Por M.S. Saraiva
O belo livro “Asas de terra e sangue” (Cajazeiras : Arribaçã, 2021) — da escritora, teóloga e poeta paranaense Ivy Menon — é uma reunião de 84 crônicas curtas, mas de grande densidade memorialística. Menon repassa diversos episódios que viveu desde a infância até hoje, nos oferecendo um mosaico existencial com algumas reflexões filosóficas sobre o sentido da vida e do Sagrado.
Algumas crônicas são mais divertidas, mas na maioria delas encontramos uma vida difícil, atravessada pela fome, pela luta dos sem-terra para sobreviver, pela exploração da mão de obra de boias-frias, pela corporalidade, pela natureza, pelos preconceitos.
Não é um livro de dores e tristezas, uma exaltação depressiva, mas as perdas e os lutos estão presentes, sempre com uma dose de lirismo, de encantamento, de abertura para a esperança. Menon evita as asperezas através de sua engenharia de palavras que prestam alguma beleza — e por vezes, bom humor — para o sofrimento, sem querer legitimá-lo.
O que torna este livro muito significativo é o fato de que o mesmo traduz a vida dos pobres espalhados nesse Brasil profundo e rural, sem acesso aos bens mais básicos, como água potável para beber, banheiro, esgoto, renda e comida. Ainda assim, paradoxalmente, “éramos felizes e sabíamos” (p. 50), pois “não havia em nós qualquer indício de tristeza ou revolta” (p. 79), mas sim um catolicismo popular e mágico que os sustentava na luta pela terra, pelo seu direito de existir, “pelo sinal da Santa Cruz” (p. 109).
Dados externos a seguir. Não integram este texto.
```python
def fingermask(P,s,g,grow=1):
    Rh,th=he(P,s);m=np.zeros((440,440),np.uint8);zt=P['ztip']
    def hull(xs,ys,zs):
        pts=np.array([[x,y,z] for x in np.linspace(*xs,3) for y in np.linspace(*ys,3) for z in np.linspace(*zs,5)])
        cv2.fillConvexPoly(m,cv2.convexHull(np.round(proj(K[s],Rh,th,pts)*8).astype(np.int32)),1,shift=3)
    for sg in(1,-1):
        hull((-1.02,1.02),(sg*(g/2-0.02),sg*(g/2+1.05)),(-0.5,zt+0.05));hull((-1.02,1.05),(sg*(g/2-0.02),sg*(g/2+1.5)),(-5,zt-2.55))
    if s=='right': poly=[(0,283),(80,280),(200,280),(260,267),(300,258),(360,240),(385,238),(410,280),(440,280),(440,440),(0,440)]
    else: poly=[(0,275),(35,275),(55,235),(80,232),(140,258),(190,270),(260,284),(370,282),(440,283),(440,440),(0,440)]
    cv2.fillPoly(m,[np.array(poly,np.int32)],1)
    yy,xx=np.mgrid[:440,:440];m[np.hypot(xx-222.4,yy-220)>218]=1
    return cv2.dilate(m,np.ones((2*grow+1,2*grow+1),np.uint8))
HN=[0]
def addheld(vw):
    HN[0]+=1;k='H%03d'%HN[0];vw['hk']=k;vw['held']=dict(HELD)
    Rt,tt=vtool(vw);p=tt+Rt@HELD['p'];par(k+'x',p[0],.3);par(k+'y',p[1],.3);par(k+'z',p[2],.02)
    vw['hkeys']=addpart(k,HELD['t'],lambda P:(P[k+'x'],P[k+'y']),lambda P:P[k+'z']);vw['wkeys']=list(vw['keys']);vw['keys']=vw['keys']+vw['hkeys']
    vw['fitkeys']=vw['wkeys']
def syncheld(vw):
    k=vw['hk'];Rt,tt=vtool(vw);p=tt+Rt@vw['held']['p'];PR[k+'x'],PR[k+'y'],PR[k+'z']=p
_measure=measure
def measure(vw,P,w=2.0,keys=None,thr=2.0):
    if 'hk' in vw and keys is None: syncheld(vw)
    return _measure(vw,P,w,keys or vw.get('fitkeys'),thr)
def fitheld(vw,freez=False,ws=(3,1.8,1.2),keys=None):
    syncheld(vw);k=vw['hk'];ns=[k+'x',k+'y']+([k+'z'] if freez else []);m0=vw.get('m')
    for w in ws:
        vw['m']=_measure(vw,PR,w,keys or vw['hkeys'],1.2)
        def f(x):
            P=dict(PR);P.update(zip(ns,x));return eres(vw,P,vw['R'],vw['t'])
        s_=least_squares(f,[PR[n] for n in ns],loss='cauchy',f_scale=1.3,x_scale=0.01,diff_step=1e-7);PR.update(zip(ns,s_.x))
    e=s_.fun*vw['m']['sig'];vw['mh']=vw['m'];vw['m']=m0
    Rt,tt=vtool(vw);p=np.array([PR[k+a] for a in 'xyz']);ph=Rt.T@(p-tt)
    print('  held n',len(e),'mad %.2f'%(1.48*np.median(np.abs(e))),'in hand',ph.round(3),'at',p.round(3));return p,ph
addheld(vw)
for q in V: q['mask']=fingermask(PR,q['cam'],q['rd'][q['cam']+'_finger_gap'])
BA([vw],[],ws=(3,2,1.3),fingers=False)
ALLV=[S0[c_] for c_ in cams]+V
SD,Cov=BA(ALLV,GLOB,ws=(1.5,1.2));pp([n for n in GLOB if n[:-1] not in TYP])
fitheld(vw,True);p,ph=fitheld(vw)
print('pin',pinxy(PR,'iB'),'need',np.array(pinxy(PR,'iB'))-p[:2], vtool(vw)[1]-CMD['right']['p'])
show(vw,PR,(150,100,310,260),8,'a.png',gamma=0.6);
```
É nesse sentido que o fazer memória de Ivy Menon é também um resgate, através de sua escrevivência, da imensa pobreza existente nesse país tão rico, tão farto e tão marcado pelas abissais desigualdades sociais mantidas por uma “elite do atraso”. Menon tem plena consciência que “não há romantismo na falta do que comer” (p. 125).
“Asas de terra e sangue” não é um panfleto ideológico. Ainda que Menon assuma ser “de esquerda e…selvagem”, suas crônicas sobre o ontem-hoje têm muito afeto, coração, lágrimas e sorrisos, perdas e dores, literatura e reconstruções imagéticas, porque “criança que cresce solta no mato, se deixa levar pela imaginação. Não se tem nada, a não ser fantasia” (p. 43).
Impossível não se ver em diversos momentos e, mesmo que o leitor venha de família rica e distante dessa realidade narrada por Menon, o livro poderá servir de mergulho literário na experiência existencial dos pobres, seus sonhos, expectativas e frustrações. E neste ponto, humaníssimo, há muitos encontros-espelhos, ainda que Menon diga: “não sei contar todas as dores que vivi” (p. 173).
Ler “Asas de terra e sangue” é conhecer um pouco sobre as classes subalternas em seus setores mais vulneráveis, envoltos em terra e sangue, carregados por mulheres-árvores que por vezes exageram na “cerveja, o ópio dos pobres” (p. 210).